A mistura de estilos
deslizando pelos cantos,
entre versos de Pessoa
e enredos de Piñon.

Prato inglês de porcelana,
tons de branco e marrom.
Chapéu de corte exótico
sombreando teu olhar

siamês. E o sorriso
bronzeado no retrato.
Moldura de madrepérola
no piano.
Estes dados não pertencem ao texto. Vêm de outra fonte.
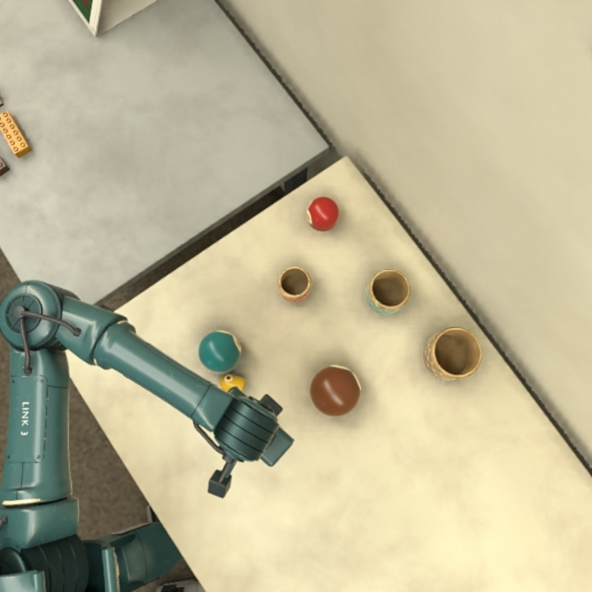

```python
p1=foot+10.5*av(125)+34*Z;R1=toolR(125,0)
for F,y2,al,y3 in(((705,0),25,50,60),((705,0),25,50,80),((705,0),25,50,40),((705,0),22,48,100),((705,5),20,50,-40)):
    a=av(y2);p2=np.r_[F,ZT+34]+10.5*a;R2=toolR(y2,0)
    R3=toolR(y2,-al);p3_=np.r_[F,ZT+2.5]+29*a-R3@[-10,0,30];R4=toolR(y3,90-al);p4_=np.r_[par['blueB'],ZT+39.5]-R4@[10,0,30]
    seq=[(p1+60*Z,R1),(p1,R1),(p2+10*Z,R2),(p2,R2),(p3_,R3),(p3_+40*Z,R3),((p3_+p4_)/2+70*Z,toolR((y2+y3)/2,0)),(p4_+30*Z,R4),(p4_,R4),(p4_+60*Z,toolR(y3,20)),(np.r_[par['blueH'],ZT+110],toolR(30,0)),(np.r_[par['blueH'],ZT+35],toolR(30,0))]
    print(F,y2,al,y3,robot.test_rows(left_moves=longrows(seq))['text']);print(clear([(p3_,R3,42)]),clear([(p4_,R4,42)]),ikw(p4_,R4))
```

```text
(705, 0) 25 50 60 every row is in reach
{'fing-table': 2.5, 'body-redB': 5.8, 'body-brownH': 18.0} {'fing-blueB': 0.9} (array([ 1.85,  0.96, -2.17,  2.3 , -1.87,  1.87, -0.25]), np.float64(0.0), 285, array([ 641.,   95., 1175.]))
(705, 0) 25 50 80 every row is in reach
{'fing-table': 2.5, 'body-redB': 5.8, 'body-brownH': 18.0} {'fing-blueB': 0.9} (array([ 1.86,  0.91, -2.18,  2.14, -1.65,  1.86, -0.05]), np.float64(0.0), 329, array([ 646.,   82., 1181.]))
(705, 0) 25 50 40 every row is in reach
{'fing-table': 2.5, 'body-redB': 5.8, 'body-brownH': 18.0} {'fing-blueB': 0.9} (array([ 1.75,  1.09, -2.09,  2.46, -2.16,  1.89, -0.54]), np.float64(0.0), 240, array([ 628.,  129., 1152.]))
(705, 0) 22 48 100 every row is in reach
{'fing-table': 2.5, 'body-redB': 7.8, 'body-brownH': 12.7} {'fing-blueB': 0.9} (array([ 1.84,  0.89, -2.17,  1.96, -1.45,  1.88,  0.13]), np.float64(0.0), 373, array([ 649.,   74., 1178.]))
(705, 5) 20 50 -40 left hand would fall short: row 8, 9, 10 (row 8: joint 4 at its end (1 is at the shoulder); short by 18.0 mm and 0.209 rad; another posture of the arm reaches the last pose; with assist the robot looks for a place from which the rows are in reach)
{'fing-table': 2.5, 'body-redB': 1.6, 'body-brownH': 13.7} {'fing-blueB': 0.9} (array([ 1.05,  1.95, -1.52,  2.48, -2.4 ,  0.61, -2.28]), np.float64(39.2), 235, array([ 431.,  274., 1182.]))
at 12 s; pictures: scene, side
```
A janela.

Surpreendo a pulseira,
jade e prata, displicente,
sobre a mesa de madeira
brilhando cera jasmim.

Os teus modos sacrossantos,
face e cabelo ciganos
estampados na escultura,
mulher de pedra-sabão.

O videocassete preto
guardando Cármen, de Saura.
Recostado na estante
o Bolero, de Ravel.

Nunca te vi dançar
tango, lambada ou tuíste,
mas a cozinha me mostra
teu bailado, teu tempero.

O teu cheiro no banheiro,
xampu, perfume indiano,
a bota de couro cru
no tapete macramê.

A cortina entreaberta,
o vestido de flanela,
a cadeira de balanço,
almofadas pelo chão.

Um mosaico de segredos
nos teus passos de gazela,
nos detalhes, nas paredes,
tua cara, teu perfil.

Pelas frestas entram raios,
arco-íris, tons vermelhos.
Teus desejos espalhados
num pedaço de espelho.

(Santos - 24/4/1990)


2 comentários:

Marcelo Pirajá Sguassábia disse...

Puxa vida, que força e que vida nestes versos. Vi e senti tudo guiado pela tua mão, Lídia. Belo.

Vânia Lúcia Augusto disse...

Você é fantástica e escreve fantasticamente! bjo e saudades... (vc faz falta!)